Brian John Spencer: "When did you first learn about the Easter Rising of 1916?" Mark Neale:
"I probably became aware of it through the popular history, certainly not through school as I dropped history in 3rd form and by then, we had only reached the Tudors (yawn)."
BJS: "Do the men, the act or the stated ideals in the proclamation mean anything to you?" MN: 
"Genuinely No. The republican politics of 1916 is a foreign country to me. Irish Republicanism was and remains to me a broadly a violent, undemocratic ideology focused on removing the mythical “Brits” out of Ireland. Broadly I identify as one of those Brits and so, I and those like me, have been the target of Republican removal. Therefore I am not perceived nor do I identify myself as one of “Ireland’s children” and I have never been cherished by nationalism or republicanism. So by dint of birth Easter 1916 excludes me, both politically, and by reinvention and interpretation, religiously. By conviction and by study, I’m actually very content with this, as intellectually and politically I don’t believe in the utopian ideals of Pearse or Connolly and practically I have never been attracted to the state that was created in their name."
BJS: "When did you first learn about the Battle of the Somme?" MN: 
"Again my Somme awareness would have come to me via popular history, the stories of ever house getting “the telegram” and hundreds in mourning. So realistically awareness would have started around 8 or 9 but serious recognition being much later. 
Representations of the battle would have been via orange banners of JP Beadle’s famous painting. Growing up attendance at armistice day parades etc would have reinforced the folk memory and in the days when WW1 veterans were still round those that were in the 36th Ulster Div would have been honoured and revered."
BJS: "Does this act, the men and their determination to show their loyalty to Britain mean anything to you?" MN: 
"Yes, essentially the Somme is part of who I am politically and culturally. Both my wife’s grandfathers fought with the 36th Div on the 1st July, both being injured. In researching my own family I have discovered relatives having served and died in WW1 but in other Irish Divisions, so WW1 is part of my back story. Equally as I identify as British, with a clear though lesser Irish identity, the collective experience of both WW1 and WW2 for the whole of the UK does form a cohesive narrative within which my family has played a role and I exist."

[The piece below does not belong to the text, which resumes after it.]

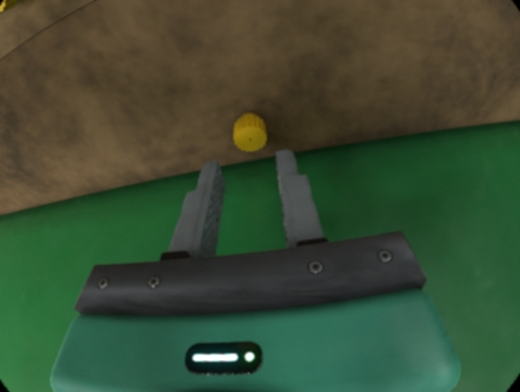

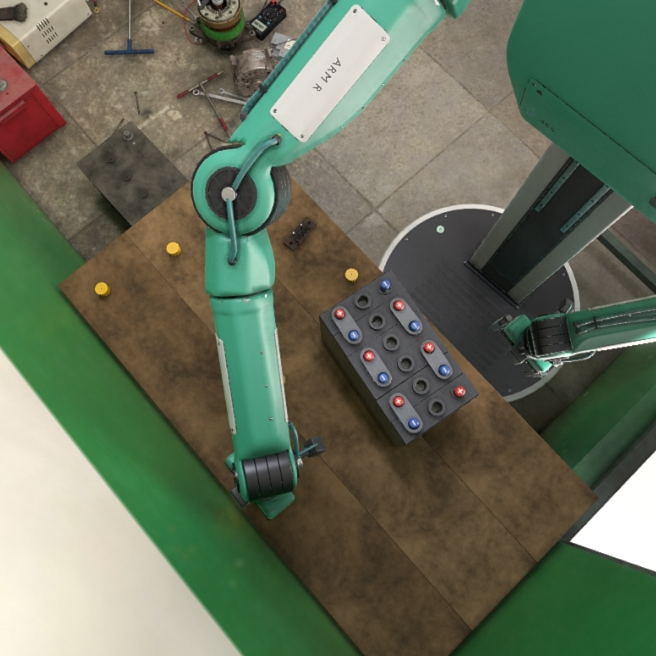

BJS: "As a (British/Irish/Northern Irish*) person, is the 1916 Rising important to you and your sense of identity and sense of belonging on this island?" MN: 
"Not really, and certainly not positively. The 1916 Rising, its aftermath and outworking excludes me. I am not part of the Irish Nation that was called out in the Proclamation. Equally the use of 1916, and the imagery of the events of 1916 as being part of the continuum of Republican legacy and legitimacy particularly to justify more recent  political violence, has created in me a strong oppositional response and identity – my Unionism."
BJS: "As a (British/Irish/Northern Irish*) person, is the Somme offensive important to you and your sense of identity and sense of belonging on this island?" MN: 
"It is part of my history and my family history. The event itself has a historic pull and as a symbolic event it has gained and increases to gain resonance. The role played by all the Irish Divisions, 10th, 16th and 36th form part of who I am, the rejection of the Irish men who served in WW1, particularly by the Irish state, has allowed a shared past to morph into an identity that is characterised, wrongly, as “non-Irish” – so I identify with those who fought for King and county."

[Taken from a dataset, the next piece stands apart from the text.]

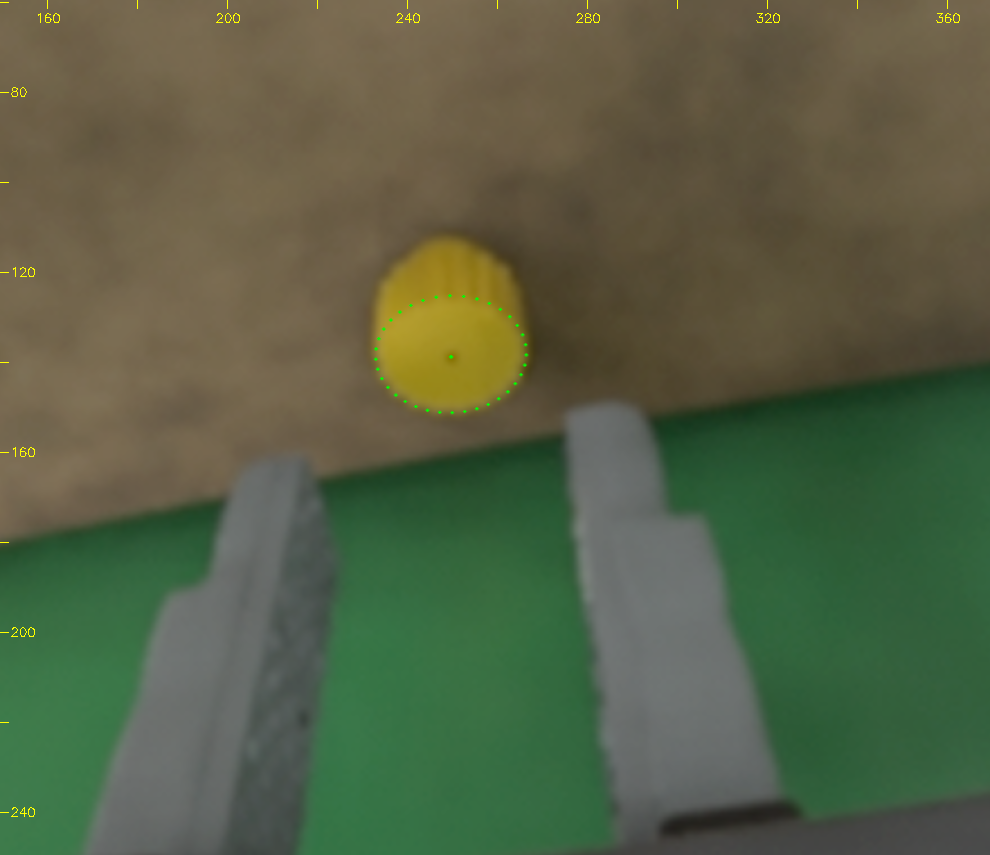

BJS: "Will you be commemorating or celebrating either of these two events in April and July of this year respectively?" MN: 
"I will take part in discussions and academic study and analysis of both of these events. I will not be celebrating the “Rising” as it excludes/d me and those like me, and due the political violence of recent years, the use and misuse of the historical events and commemorations will continue to exclude me. As for the “Somme”, commemorations, I will attend several, including the national remembrance at Theipval on 1stJuly 2016 (I have tickets), in addition undoubtedly I will participate in other organised events to commemorate the sacrifice of all the Irish Regiments. Commemorate or celebrate? – probably both."

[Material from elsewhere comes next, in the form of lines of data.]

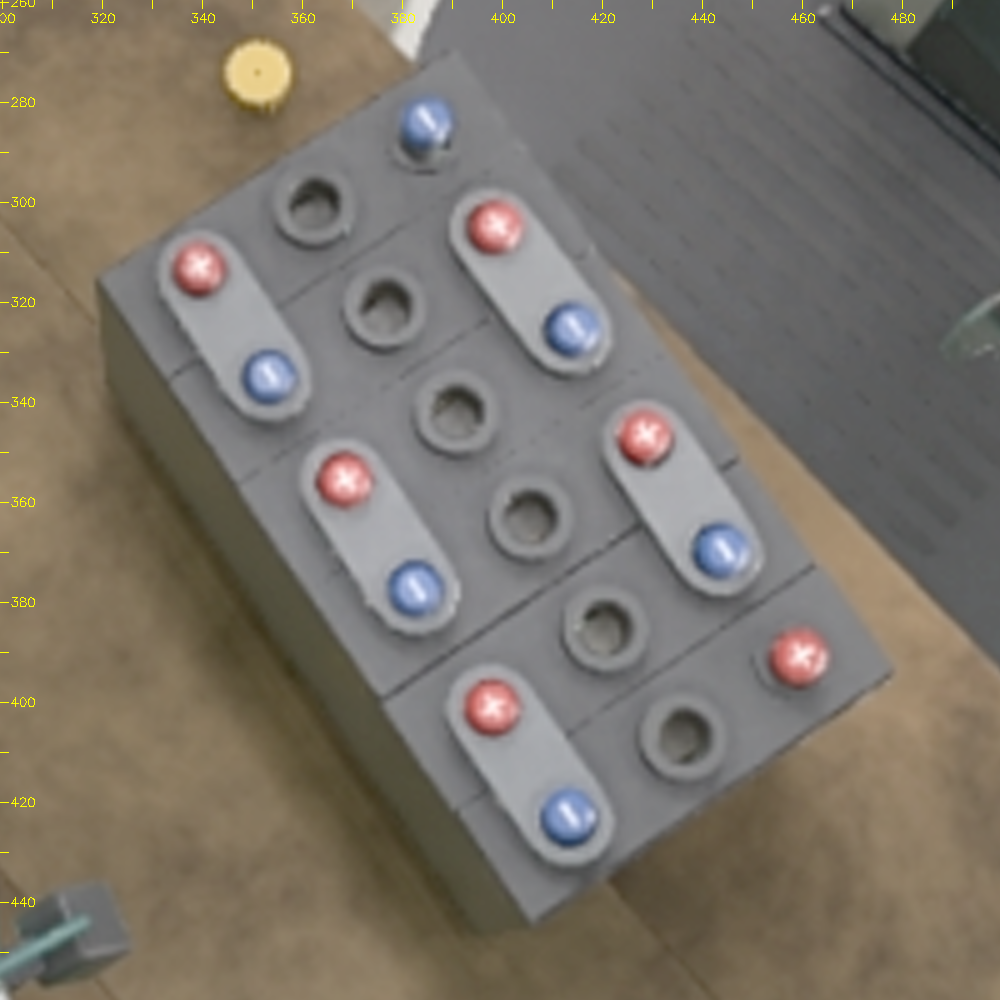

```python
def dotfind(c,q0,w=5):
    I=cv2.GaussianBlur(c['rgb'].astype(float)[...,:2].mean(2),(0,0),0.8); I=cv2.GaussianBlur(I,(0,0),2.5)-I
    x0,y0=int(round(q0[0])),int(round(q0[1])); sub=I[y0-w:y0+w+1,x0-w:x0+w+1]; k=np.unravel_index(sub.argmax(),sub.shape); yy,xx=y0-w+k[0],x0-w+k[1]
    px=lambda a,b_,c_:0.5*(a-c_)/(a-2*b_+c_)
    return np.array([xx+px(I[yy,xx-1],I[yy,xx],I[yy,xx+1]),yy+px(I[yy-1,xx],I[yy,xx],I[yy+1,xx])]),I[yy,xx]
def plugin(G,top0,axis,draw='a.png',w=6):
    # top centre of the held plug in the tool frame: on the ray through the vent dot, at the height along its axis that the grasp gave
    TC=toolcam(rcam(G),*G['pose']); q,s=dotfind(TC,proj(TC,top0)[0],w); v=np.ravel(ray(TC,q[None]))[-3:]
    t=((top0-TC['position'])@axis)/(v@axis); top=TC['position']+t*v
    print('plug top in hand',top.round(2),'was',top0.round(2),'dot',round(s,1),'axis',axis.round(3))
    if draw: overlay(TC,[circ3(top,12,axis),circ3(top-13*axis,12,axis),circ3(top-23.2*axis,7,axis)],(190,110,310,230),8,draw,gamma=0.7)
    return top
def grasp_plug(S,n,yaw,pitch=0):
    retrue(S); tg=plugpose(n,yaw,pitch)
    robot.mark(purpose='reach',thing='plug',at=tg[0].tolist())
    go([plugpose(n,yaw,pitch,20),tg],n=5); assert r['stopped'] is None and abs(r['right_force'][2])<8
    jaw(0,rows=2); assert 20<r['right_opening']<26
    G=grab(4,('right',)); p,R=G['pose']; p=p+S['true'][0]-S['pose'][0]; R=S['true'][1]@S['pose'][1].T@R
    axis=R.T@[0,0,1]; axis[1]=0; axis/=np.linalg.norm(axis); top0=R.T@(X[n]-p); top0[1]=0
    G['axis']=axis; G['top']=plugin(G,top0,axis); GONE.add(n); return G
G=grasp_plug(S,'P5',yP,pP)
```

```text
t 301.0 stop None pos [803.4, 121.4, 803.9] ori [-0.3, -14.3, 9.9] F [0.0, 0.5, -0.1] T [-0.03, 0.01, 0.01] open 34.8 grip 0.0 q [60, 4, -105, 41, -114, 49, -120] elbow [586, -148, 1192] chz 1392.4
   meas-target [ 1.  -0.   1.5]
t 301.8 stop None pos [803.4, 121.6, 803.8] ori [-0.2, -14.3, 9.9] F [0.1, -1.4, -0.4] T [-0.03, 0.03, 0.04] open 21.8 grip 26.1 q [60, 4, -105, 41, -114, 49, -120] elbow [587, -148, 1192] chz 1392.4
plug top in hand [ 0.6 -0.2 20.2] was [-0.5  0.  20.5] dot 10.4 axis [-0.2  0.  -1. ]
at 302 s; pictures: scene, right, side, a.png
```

BJS: "Are you happy with the series of commemorative events put on by the Irish State? And what do you think of Arlene Foster's take on the events of Easter 1916 (she has refused to attend any commemorations)?" MN: 

"It is not for me to tell others how they should celebrate or commemorate their past, and likewise it is not for others to tell me how I should either. Having said that, the Irish Government have a real dilemma in that legitimising 1916, makes it difficult not to legitimise 1969, especially with the murky role played by the Irish Government in the formation of PIRA. Likewise there is a patronising element to the planned celebrations. Unionism cannot celebrate the 1916 Rising and its consequences the Irish Free State and subsequent Irish Republic. We were a people apart , plus Ireland of the 20th century was a cold house for unionism. Unionists were deemed foreign, and no amount of fanciful nonsense about “our flag – green, white and orange” represents all, cuts it (for most unionists, the Irish Tricolour is the emblem of Irish Republicanism, not a progressive modern state) and unionists were and are more than happy to be excluded. So the fact that the Irish Government has centred part of their celebrations on the tricolour being delivered to every school in the Republic by a member of “oglaigh na heireann” (the official title of the Irish Defence Forces) serves only to reinforce the alienation. For all the wrong reasons, both the flag and the phrase "oglaigh na heireann" are, for me and most unionists, descriptors of violent, illegal, sectarian, Irish republicanism and therefore this too excludes me. And who ever thought it was a good idea to send the military to every school? Politically I’m happy enough to be excluded from this but equally I'm delighted no one in our government thinks its a good idea to send soldiers (say the Royal Irish Regiment) round all our schools with the Union flags helping the children understand WW1! But it tells me something is strangely amiss in the Irish Government, when no one realises how weird this is, how militaristic it is. As for the First Minister attending celebrations of the Rising, she has nowhere to go on this, to expect her to attend shows the same insensitivity and unrealistic expectations that using the tricolour does."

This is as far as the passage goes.